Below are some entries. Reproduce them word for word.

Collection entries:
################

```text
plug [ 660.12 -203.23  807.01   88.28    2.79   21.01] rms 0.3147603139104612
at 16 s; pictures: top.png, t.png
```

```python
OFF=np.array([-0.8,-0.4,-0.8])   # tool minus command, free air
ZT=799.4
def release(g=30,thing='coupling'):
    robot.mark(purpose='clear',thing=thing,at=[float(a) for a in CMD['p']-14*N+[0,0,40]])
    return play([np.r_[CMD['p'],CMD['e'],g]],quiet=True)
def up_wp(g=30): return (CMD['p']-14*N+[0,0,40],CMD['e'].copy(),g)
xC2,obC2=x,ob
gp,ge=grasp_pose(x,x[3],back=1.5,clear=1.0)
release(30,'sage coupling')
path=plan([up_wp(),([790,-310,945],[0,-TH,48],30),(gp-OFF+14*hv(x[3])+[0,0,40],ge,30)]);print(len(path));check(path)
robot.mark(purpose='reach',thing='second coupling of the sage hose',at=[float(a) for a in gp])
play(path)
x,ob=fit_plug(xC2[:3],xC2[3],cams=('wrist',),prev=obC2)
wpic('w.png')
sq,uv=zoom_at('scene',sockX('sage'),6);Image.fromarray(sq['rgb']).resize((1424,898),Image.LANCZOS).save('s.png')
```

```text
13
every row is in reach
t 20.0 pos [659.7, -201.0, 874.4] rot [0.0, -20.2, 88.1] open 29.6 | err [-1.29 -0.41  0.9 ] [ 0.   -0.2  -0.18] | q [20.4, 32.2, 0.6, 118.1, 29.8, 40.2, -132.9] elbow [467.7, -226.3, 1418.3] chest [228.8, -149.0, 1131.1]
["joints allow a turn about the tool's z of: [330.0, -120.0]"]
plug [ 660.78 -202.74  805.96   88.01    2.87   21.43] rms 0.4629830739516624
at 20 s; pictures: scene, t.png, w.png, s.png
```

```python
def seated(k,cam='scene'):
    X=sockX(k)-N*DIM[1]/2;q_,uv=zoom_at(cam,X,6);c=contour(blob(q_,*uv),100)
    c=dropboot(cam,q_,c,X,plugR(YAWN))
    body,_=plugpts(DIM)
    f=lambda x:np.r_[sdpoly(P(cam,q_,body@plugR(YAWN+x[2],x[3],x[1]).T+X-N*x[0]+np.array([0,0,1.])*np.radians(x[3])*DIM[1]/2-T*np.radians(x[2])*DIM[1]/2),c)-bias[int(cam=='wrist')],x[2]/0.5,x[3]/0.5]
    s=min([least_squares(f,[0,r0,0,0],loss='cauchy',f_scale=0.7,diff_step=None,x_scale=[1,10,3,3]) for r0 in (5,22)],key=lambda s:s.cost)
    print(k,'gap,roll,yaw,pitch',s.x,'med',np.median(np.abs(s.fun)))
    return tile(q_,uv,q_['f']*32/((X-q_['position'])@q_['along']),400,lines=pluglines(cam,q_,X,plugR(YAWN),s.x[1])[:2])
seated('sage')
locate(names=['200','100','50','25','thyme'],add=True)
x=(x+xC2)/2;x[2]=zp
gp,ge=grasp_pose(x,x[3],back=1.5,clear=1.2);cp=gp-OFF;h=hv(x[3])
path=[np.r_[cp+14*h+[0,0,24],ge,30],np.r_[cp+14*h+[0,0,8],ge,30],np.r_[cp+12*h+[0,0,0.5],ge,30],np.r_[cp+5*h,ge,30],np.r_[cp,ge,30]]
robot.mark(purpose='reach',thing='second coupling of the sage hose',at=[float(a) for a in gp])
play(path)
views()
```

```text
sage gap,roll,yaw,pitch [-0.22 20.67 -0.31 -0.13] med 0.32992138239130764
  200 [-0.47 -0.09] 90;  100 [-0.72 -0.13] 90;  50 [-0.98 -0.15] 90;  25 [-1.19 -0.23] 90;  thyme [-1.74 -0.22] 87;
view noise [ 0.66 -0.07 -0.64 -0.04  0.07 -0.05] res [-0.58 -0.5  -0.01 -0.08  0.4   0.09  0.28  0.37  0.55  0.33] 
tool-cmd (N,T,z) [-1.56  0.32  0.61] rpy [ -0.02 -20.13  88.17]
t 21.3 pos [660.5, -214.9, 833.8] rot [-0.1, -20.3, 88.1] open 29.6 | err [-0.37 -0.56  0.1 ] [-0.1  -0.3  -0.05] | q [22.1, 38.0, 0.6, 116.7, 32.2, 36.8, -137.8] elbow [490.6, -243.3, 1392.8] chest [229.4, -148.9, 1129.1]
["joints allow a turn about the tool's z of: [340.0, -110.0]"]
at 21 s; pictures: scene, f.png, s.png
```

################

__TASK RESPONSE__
```text
plug [ 660.12 -203.23  807.01   88.28    2.79   21.01] rms 0.3147603139104612
at 16 s; pictures: top.png, t.png
```

```python
OFF=np.array([-0.8,-0.4,-0.8])   # tool minus command, free air
ZT=799.4
def release(g=30,thing='coupling'):
    robot.mark(purpose='clear',thing=thing,at=[float(a) for a in CMD['p']-14*N+[0,0,40]])
    return play([np.r_[CMD['p'],CMD['e'],g]],quiet=True)
def up_wp(g=30): return (CMD['p']-14*N+[0,0,40],CMD['e'].copy(),g)
xC2,obC2=x,ob
gp,ge=grasp_pose(x,x[3],back=1.5,clear=1.0)
release(30,'sage coupling')
path=plan([up_wp(),([790,-310,945],[0,-TH,48],30),(gp-OFF+14*hv(x[3])+[0,0,40],ge,30)]);print(len(path));check(path)
robot.mark(purpose='reach',thing='second coupling of the sage hose',at=[float(a) for a in gp])
play(path)
x,ob=fit_plug(xC2[:3],xC2[3],cams=('wrist',),prev=obC2)
wpic('w.png')
sq,uv=zoom_at('scene',sockX('sage'),6);Image.fromarray(sq['rgb']).resize((1424,898),Image.LANCZOS).save('s.png')
```

```text
13
every row is in reach
t 20.0 pos [659.7, -201.0, 874.4] rot [0.0, -20.2, 88.1] open 29.6 | err [-1.29 -0.41  0.9 ] [ 0.   -0.2  -0.18] | q [20.4, 32.2, 0.6, 118.1, 29.8, 40.2, -132.9] elbow [467.7, -226.3, 1418.3] chest [228.8, -149.0, 1131.1]
["joints allow a turn about the tool's z of: [330.0, -120.0]"]
plug [ 660.78 -202.74  805.96   88.01    2.87   21.43] rms 0.4629830739516624
at 20 s; pictures: scene, t.png, w.png, s.png
```

```python
def seated(k,cam='scene'):
    X=sockX(k)-N*DIM[1]/2;q_,uv=zoom_at(cam,X,6);c=contour(blob(q_,*uv),100)
    c=dropboot(cam,q_,c,X,plugR(YAWN))
    body,_=plugpts(DIM)
    f=lambda x:np.r_[sdpoly(P(cam,q_,body@plugR(YAWN+x[2],x[3],x[1]).T+X-N*x[0]+np.array([0,0,1.])*np.radians(x[3])*DIM[1]/2-T*np.radians(x[2])*DIM[1]/2),c)-bias[int(cam=='wrist')],x[2]/0.5,x[3]/0.5]
    s=min([least_squares(f,[0,r0,0,0],loss='cauchy',f_scale=0.7,diff_step=None,x_scale=[1,10,3,3]) for r0 in (5,22)],key=lambda s:s.cost)
    print(k,'gap,roll,yaw,pitch',s.x,'med',np.median(np.abs(s.fun)))
    return tile(q_,uv,q_['f']*32/((X-q_['position'])@q_['along']),400,lines=pluglines(cam,q_,X,plugR(YAWN),s.x[1])[:2])
seated('sage')
locate(names=['200','100','50','25','thyme'],add=True)
x=(x+xC2)/2;x[2]=zp
gp,ge=grasp_pose(x,x[3],back=1.5,clear=1.2);cp=gp-OFF;h=hv(x[3])
path=[np.r_[cp+14*h+[0,0,24],ge,30],np.r_[cp+14*h+[0,0,8],ge,30],np.r_[cp+12*h+[0,0,0.5],ge,30],np.r_[cp+5*h,ge,30],np.r_[cp,ge,30]]
robot.mark(purpose='reach',thing='second coupling of the sage hose',at=[float(a) for a in gp])
play(path)
views()
```

```text
sage gap,roll,yaw,pitch [-0.22 20.67 -0.31 -0.13] med 0.32992138239130764
  200 [-0.47 -0.09] 90;  100 [-0.72 -0.13] 90;  50 [-0.98 -0.15] 90;  25 [-1.19 -0.23] 90;  thyme [-1.74 -0.22] 87;
view noise [ 0.66 -0.07 -0.64 -0.04  0.07 -0.05] res [-0.58 -0.5  -0.01 -0.08  0.4   0.09  0.28  0.37  0.55  0.33] 
tool-cmd (N,T,z) [-1.56  0.32  0.61] rpy [ -0.02 -20.13  88.17]
t 21.3 pos [660.5, -214.9, 833.8] rot [-0.1, -20.3, 88.1] open 29.6 | err [-0.37 -0.56  0.1 ] [-0.1  -0.3  -0.05] | q [22.1, 38.0, 0.6, 116.7, 32.2, 36.8, -137.8] elbow [490.6, -243.3, 1392.8] chest [229.4, -148.9, 1129.1]
["joints allow a turn about the tool's z of: [340.0, -110.0]"]
at 21 s; pictures: scene, f.png, s.png
```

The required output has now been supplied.